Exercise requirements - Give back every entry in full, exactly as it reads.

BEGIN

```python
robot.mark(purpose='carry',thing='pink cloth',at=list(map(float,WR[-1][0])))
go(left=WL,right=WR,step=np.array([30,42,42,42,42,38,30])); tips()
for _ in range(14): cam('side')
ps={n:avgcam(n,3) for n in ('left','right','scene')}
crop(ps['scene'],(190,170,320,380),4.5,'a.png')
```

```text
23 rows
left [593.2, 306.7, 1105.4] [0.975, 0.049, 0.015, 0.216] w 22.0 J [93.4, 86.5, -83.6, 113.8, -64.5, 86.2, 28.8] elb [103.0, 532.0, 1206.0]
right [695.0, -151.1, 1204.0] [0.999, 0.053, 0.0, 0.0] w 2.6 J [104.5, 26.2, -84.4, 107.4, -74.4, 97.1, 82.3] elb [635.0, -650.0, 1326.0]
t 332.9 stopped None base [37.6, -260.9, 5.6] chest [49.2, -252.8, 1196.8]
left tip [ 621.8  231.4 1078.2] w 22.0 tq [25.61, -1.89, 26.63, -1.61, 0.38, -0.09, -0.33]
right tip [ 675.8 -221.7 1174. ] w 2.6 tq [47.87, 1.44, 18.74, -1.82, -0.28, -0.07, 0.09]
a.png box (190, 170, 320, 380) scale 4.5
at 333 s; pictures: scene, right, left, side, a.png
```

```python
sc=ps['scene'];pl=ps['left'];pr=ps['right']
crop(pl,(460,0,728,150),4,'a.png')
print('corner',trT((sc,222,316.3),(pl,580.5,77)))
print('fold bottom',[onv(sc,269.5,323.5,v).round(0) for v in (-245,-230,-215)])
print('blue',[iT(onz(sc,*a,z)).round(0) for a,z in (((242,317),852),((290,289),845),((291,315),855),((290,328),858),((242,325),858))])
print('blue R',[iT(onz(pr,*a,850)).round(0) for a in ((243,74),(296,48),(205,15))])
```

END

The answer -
```python
robot.mark(purpose='carry',thing='pink cloth',at=list(map(float,WR[-1][0])))
go(left=WL,right=WR,step=np.array([30,42,42,42,42,38,30])); tips()
for _ in range(14): cam('side')
ps={n:avgcam(n,3) for n in ('left','right','scene')}
crop(ps['scene'],(190,170,320,380),4.5,'a.png')
```

```text
23 rows
left [593.2, 306.7, 1105.4] [0.975, 0.049, 0.015, 0.216] w 22.0 J [93.4, 86.5, -83.6, 113.8, -64.5, 86.2, 28.8] elb [103.0, 532.0, 1206.0]
right [695.0, -151.1, 1204.0] [0.999, 0.053, 0.0, 0.0] w 2.6 J [104.5, 26.2, -84.4, 107.4, -74.4, 97.1, 82.3] elb [635.0, -650.0, 1326.0]
t 332.9 stopped None base [37.6, -260.9, 5.6] chest [49.2, -252.8, 1196.8]
left tip [ 621.8  231.4 1078.2] w 22.0 tq [25.61, -1.89, 26.63, -1.61, 0.38, -0.09, -0.33]
right tip [ 675.8 -221.7 1174. ] w 2.6 tq [47.87, 1.44, 18.74, -1.82, -0.28, -0.07, 0.09]
a.png box (190, 170, 320, 380) scale 4.5
at 333 s; pictures: scene, right, left, side, a.png
```

```python
sc=ps['scene'];pl=ps['left'];pr=ps['right']
crop(pl,(460,0,728,150),4,'a.png')
print('corner',trT((sc,222,316.3),(pl,580.5,77)))
print('fold bottom',[onv(sc,269.5,323.5,v).round(0) for v in (-245,-230,-215)])
print('blue',[iT(onz(sc,*a,z)).round(0) for a,z in (((242,317),852),((290,289),845),((291,315),855),((290,328),858),((242,325),858))])
print('blue R',[iT(onz(pr,*a,850)).round(0) for a in ((243,74),(296,48),(205,15))])
```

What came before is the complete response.